I find this deeply depressing: "the most heavily studied problem in computer science: how to get people to buy more things".
I don't find it depressing at all. I find it empowering. It's the vehicle we use to drive technological progress. We've figured out ways to have people voluntarily give us money to drive technological progress, and so far this has been phenomenally successful. I was just thinking this morning about NASA's use of AWS to crunch data. That was driven by Amazon's ability to get people to buy more things.
This is like saying we should create more government beauracy , because the software and computing tools companies will build to deal with it will in the end get us to Mars faster.
Since our actual sense of taste is composed of 5 degrees of freedom (1 sour receptor, ~30 bitter receptors, 1 umami receptor, 1 sweet recetor, and 1-3 salty receptors) I wonder how this analysis is then factored in. As other commentators have noticed, tasting is very much a social and visual sensation (olfaction is also huge, try tasting jelly beans while pinching your nose, it's like wax). Perhaps a method to further break the foods down into recipe ingredients and then compare would be beneficial to further categorize taste. You may find that some people don't have certain receptors (many people lack all 30 bitter receptors) and that foods that have these compounds are under represented in the data.

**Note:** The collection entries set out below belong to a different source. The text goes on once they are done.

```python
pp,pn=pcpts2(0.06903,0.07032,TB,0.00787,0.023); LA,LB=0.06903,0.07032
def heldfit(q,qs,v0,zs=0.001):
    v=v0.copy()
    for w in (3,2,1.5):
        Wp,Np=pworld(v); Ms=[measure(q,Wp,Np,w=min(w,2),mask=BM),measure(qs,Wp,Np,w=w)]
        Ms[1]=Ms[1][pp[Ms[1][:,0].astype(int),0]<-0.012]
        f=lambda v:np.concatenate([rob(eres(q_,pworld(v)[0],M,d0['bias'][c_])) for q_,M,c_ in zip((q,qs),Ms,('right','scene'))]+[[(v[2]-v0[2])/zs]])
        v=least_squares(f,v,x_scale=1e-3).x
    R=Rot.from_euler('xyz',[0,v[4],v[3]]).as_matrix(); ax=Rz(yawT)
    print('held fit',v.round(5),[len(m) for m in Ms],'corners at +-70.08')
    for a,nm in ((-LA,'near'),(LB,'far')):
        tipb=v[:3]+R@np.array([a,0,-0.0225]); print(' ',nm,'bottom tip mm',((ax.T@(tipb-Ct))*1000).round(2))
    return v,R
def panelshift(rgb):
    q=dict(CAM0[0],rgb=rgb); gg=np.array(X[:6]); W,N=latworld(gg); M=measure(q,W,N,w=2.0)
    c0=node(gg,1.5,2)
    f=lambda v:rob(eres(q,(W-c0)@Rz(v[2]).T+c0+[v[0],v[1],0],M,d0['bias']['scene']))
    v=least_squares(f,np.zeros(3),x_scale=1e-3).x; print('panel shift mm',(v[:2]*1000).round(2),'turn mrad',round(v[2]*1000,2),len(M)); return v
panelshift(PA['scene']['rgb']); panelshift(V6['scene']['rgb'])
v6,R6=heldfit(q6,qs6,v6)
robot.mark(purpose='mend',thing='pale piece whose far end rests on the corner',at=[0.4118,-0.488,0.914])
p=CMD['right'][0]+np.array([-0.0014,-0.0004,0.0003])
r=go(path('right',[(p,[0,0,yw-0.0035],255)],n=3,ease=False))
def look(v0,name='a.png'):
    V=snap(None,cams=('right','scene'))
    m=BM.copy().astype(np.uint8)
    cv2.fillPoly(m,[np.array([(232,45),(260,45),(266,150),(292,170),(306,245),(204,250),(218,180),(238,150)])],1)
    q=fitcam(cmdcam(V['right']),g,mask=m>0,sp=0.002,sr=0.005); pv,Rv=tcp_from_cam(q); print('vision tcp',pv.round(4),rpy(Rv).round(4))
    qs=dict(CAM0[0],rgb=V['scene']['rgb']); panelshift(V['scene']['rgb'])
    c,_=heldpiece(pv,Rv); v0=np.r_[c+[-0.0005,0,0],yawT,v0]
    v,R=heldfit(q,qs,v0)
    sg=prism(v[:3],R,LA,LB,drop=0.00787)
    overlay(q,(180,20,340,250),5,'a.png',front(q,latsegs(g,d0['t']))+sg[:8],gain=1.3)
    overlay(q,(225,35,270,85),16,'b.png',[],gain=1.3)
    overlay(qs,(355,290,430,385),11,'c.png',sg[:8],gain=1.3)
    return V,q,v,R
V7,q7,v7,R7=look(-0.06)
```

Still, great walk through, it was frank and I loved it!
If I'm not mistaken, this means that the idea of an "eigentaste" is probably half actual taste (sweet, savoury, sour, fishy) and half a function of local and global society (cooked on a BBQ, cooked in a slow-cooker, considered "Indian").
It makes sense. You can change the desirability of the same pizza by either 1) cooking it on the BBQ, or 2) calling it a vegetarian pizza, even if the end product would be virtually identical in the end.
Obviously this is reflective of the subset of society that gets recipes from AllRecipes.com, but I'll wager that you'd find similar categories if you did a larger analysis.
I tried looking for "carbonara", meaning this dish [1]. There are 5 different results, and I believe that all of them refer to the same dish (+/- small variations). However their taste compositions are strongly different. Maybe a little bit of clustering at recipe-name level could improve the result.
Where did 40 factors come from? That seems to be entirely arbitrary - I'm not seeing any of the usual factorization diagnostics like scree plots or fits.
Right, the choice of 40 as the number of factors was totally arbitrary and unscientific. We tried factorizations with 30, 40, and 50 factors, and chose the one that produced the most interpretable latent factors.
Interesting take. I find the categorization around 'other foods' interesting, if not particularly novel. If there's anyone hanging around this board interested in applying machine learning and data science techniques to human sensory data... my company[1] builds flavor profiling and quality control tools for the craft beverage industry. Hit me up[2]!
[1] www.Gastrograph.com [2] JasonCEC [at] ^above url
Good thing about this article is how it breaks down all the steps, I was surprised.
And a very interesting application of NNMF, didn't know it took so long to process the data (but then again, Matlab is usually slow)
educational and funny, great intro to matrix factorization. Thanks!